而且怎么说自己也不该被一个圣骑士这么说吧?
“我倒觉得芙蕾拉能理解到战斗的乐趣是一个进步,这很好。这样子,平日的训练你应该也能稍微积极了一点吧?”希加开口道。
“可是,平日跟您一起练习,和被您拿着参加实战完全就是不一样的感觉呀。”芙蕾拉说。
“平日的训练,都是为了在实战中发挥出更强的实力,更加享受战斗啊。你不是说想要了解我么?那就从增加训练频率开始吧!”希加说。
“这就有点……”芙蕾拉面露难色。
她对希加的那种战斗欲望产生兴趣不假,同时也确实是想要借此打开了解希加这个“未知生物”的突破口。
毕竟她跟希加相处的时间还长着,跟希加拉近关系,研究如何提升境遇对她来说很有必要。
结果希加反倒想提高训练频率——这不是比以前还更辛苦了吗?
“要不还是让我用其他方式服侍您吧?给您揉揉肩怎么样?”芙蕾拉搓搓手转换话题。
“我肩膀都开了个口子,揉什么?”希加摆摆手。
“那我跟您揉揉腿!”芙蕾拉立刻转换策略,直接开始一脸讨好地飘到床的里侧跪坐下来,对希加的腿上手揉了起来。
“力道完全不够,你这样有点痒,别弄了。”希加抬了一下腿制止道。
“还是多试一试嘛,我听说按摩可以促进身体放松,有助于伤口恢复。”克蕾尔突然掺和进来,在床边用力开始揉起了希加的另一条腿。

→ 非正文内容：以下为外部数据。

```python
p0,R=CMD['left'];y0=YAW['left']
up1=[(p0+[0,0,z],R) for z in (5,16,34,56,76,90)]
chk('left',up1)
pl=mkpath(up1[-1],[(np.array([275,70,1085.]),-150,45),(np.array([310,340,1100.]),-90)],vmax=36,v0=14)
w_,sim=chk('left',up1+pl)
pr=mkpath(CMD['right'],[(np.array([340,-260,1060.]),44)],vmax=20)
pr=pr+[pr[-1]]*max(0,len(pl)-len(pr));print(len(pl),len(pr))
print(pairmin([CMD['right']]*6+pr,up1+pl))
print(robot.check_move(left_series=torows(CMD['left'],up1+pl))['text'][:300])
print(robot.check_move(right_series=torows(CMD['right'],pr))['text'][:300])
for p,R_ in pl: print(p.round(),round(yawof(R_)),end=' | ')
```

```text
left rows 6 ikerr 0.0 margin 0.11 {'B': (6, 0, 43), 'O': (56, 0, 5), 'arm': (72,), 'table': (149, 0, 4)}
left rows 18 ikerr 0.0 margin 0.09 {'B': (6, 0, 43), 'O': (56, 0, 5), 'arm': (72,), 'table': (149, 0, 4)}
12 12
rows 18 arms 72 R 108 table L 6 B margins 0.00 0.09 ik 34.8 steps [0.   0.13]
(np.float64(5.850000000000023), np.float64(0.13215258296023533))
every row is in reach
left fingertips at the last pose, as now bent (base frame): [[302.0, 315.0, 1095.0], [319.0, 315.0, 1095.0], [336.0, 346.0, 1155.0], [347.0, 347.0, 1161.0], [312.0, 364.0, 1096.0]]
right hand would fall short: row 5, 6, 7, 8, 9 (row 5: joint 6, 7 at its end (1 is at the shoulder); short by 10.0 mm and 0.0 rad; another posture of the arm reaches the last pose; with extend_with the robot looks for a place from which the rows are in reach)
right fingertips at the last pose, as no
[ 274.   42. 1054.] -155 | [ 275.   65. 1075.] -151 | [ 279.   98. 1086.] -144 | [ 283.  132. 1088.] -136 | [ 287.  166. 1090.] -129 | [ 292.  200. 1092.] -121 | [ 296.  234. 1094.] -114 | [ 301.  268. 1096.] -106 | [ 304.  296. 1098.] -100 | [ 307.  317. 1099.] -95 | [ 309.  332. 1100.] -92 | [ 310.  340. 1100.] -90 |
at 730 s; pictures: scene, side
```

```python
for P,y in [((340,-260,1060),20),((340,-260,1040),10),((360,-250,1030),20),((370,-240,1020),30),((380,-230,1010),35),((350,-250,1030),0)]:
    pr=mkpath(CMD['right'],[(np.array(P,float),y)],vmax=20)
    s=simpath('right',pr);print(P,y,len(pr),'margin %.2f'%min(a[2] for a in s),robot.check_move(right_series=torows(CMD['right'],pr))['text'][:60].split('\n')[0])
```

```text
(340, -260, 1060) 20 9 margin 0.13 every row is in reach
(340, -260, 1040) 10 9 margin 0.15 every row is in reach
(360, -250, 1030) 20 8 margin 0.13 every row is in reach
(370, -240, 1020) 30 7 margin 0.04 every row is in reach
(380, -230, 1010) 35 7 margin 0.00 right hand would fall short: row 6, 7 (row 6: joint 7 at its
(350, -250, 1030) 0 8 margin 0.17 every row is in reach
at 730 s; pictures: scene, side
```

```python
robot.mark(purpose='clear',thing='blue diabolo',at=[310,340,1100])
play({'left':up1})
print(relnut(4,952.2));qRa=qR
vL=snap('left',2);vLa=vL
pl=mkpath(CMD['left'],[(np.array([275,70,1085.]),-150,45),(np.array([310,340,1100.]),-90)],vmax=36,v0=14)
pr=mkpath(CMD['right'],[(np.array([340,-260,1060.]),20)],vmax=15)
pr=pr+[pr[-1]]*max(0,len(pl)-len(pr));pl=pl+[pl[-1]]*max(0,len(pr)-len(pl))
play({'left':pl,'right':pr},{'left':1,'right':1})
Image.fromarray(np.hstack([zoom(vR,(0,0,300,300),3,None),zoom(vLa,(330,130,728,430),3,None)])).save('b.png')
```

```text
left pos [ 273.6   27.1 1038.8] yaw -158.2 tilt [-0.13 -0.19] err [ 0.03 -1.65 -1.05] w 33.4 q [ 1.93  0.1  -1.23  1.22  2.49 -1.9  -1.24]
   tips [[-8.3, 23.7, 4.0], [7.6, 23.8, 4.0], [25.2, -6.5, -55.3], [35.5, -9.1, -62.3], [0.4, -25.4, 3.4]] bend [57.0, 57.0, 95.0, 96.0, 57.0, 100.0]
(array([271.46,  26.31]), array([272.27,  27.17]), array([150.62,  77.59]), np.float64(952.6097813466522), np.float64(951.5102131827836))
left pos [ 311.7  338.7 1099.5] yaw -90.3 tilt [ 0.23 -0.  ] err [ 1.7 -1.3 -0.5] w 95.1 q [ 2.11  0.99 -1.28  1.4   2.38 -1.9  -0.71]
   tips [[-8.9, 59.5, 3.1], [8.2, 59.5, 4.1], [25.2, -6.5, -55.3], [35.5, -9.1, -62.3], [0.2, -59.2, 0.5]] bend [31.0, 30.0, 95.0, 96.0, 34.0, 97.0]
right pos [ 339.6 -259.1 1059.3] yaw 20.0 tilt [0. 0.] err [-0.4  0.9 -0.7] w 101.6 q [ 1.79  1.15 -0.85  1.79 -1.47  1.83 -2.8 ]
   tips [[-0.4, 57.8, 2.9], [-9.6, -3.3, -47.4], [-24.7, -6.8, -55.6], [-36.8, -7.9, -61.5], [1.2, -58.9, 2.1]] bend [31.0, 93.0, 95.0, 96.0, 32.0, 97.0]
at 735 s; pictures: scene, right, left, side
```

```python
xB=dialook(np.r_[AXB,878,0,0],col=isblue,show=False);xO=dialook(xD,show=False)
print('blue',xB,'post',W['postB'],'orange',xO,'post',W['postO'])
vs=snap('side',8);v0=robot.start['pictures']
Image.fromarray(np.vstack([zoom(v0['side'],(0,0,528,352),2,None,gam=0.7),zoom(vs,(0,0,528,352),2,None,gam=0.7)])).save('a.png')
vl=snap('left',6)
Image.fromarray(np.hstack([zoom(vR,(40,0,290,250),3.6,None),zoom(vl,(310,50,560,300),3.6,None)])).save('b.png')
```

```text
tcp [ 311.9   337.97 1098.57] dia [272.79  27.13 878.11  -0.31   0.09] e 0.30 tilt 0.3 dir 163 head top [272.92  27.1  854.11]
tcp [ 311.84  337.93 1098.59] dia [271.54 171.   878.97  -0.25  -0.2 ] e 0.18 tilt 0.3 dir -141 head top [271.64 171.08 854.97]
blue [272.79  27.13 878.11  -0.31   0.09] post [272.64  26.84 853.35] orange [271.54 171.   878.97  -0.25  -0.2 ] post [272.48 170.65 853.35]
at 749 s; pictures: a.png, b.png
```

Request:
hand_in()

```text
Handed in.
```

芙蕾拉瞧了瞧克蕾尔,读到对方的欲望,意识到对方只是想借机有过多亲密的身体接触而已。不过这对她没什么影响,她就没说。
“好痒!”希加感觉她们的所谓按摩其实力道完全不够,但怎么也劝不住她们他也就干脆放弃了。
与此同时,赛拉这边,约德尔正汗流浃背地朝赛拉低着头。
“所以你的意思是,你让希加先生带学生参加押送,结果被意料之外的强者劫狱,导致希加先生受伤了?”赛拉盯着约德尔冷冷质问。
“……是的。”沉默片刻约德尔小声应答。
作为赛拉过去的部下,他能通过赛拉不多的表情变化判断出赛拉的心情,他能看出赛拉现在相当不快,甚至可以说带着些许怒火。
他完全没想到这件事能让赛拉有这么大的情绪,甚至有向他问罪之势。
以他的了解,在赛拉面前拼命辩解,找理由推诿是没有意义的,对方如何提问,自己就只能老实回答。
许久,赛拉长出一口气道:“罢了,这不是你能料到的事情。你在这件事当中,并无处理不当的地方。”
约德尔心里的石头终于落下,他其实知道以赛拉的一板一眼,是不会对部下胡乱进行问责的,甚至于正常来说,赛拉甚至很少对他人的失误动过肝火,赛拉很清楚有些事情不值得自己发火。
但刚汇报的时候,赛拉确实出现了不小情绪波动,让约德尔深感意外。
也不知道赛拉不快的点在于希加受了伤,还是劫狱者在她国家中胡作非为,居然还没有捉到,亦或是二者皆有。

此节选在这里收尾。